我々のような課税業者は、お客様からお預かりした消費税を国に支払っているわけですが(このような税金を間接税と言います)、その際に、仕入れたもの(GSで言うとテキスト・模試や購入物品等)を購入した際にその業者に支払った消費税分は減額して支払うことになります。今まではその分についての制約はほとんどなかったのですが、今月からは前述した通り、インボイス登録業者から仕入れたものに限定されてしまうことになります。(1万円未満の日常購入しているもの等は免除されたりという例外はあるのですが、ここではちょっと置いておきます) そうなるとどういうことが起こるかと言うと、インボイスに登録していない業者・個人との取り引きを避けたり、インボイスに登録するように強要したり…というようなことが想定できるわけです。この制度で一番辛い思いをしているのは、フリーランス等個人で事業を営んでいる方や、細々と事業を営んでいる会社です。インボイスに登録していない場合が多いので、上に書いたような「被害」を受ける場合が多いからです。

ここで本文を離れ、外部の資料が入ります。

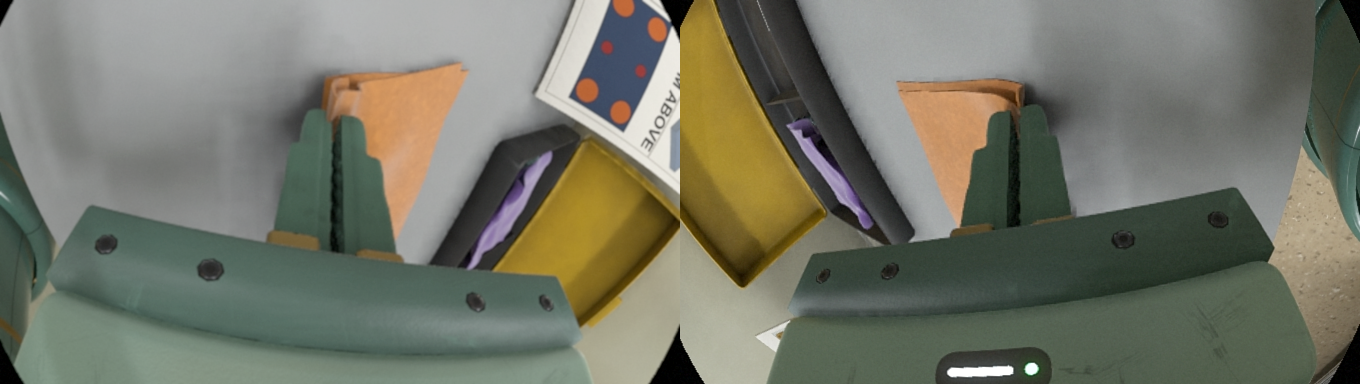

「じゃあ、みんながインボイスに登録すればいいんじゃないの…?」という疑問を持った方もいらっしゃるでしょう。その感覚は正しいです。でも、それが難しいのです。今の法律では、売上が少ない(年商1,000万円未満の)個人・会社は、消費税の免税業者になっている場合が多いのです。インボイスに登録すると、自動的に課税業者になってしまうため、今まで支払う必要がなかった消費税を負担しなくてはならなくなるのです。また、年間売上5,000万円未満の会社は、消費税について「簡易課税」と言って、仕入れ分を計算せず、業種によって自動的に決まっている割合(塾の場合は50%)で見なし控除して支払うことが許されています。一般的には、それをきちんと計算すると(「本則課税」と言う)、支払う消費税はかなり多くなってしまいます。この簡易課税が認められている会社であっても、インボイス制度は適用されるので注意が必要です。
ということで、10月からGSはインボイス登録業者となっています。GSの保護者の方や、結婚相談所の会員の方、FPやカウンセリングをお受けいただいている方等、個人の消費者の方は、インボイスが必要になる場面はないと思いますが、万一必要となった場合はおっしゃってください。コンサル契約等していただいている塾・学校や企業様は、10月以降発行する請求書については、インボイス仕様で発行しますのでご安心ください。どちらかと言うと、買い手側の立場の方が様々大変なのです。取引をしている業者に、その都度インボイス仕様の請求書となっているかを確認し、請求書や領収書を原則デジタルで保存しなくてはならなくなります。(電帳法という別の法律も絡んで来ます) 税理士と新しい仕様の会計ソフトに依存する部分も多くなりますが、企業の経理担当(私です)の手間はかなり増えるので、結構大変です。